Tutto bello, tutto profondamente vero, tutto assolutamente condivisibile in un afflato fraterno di democrazia.

Ma, sissignori, c’è un “ma”. Ed è grosso come una casa.

Tutto questo vale, ma solo per le opinioni giuste, ossia quelle validate dalla suddetta parte politica. Chi la pensa diversamente, no, non può parlare, non si può esprimere. Si possono fare molti esempi, ma basti citare i dibattiti, sovente unilaterali, in tema di aborto o metodi contraccettivi chimici (la pillola del giorno dopo), o, su di un altro piano, in tema di accoglienza e immigrazione.

Le voci a favore, magari espresse dal figurante di turno, non importa se cantante o influencer, con toni spesso sopra le righe, se non addirittura violenti, sono accettabili e degne di essere ascoltate e riprese. Le voci contrarie, invece, vengono additate a censura, schernite, accusate di violenza contro le donne, di razzismo, di discriminazione, insultate.

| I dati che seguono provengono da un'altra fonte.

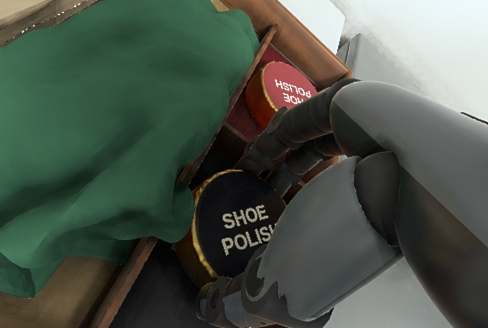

È vero, può accadere che Kamala Harris, acclamata frettolosamente come simbolo anti-trumpiano della nuova democrazia statunitense delle diversità, affermi: “Difenderemo i nostri confini, non venite senza autorizzazione, vi rimanderemo indietro”. In quel caso, un imbarazzato silenzio della sinistra tollerante è d’obbligo. Ma è solo un’eccezione verso una “compagna che sbaglia” (abbiamo sentito anche questo, in un tragico passato).

Insomma, il paradosso è che la tolleranza diviene fortemente intollerante con chi la pensa diversamente.

Tornando al ddl Zan, è notizia di queste ore che il Vaticano ha compiuto una mossa inedita per criticare la norma in discussione nel nostro Parlamento, avvalendosi della facoltà, concessa da un trattato internazionale (che sicuramente alcuni influencer conoscono a menadito, anche se ignorano che è stato rinnovato da un Governo socialista nel 1984), di difendere alcune proprie prerogative, come, tra l’altro, la libertà di espressione dei propri membri e la libertà di organizzazione del sistema scolastico privato.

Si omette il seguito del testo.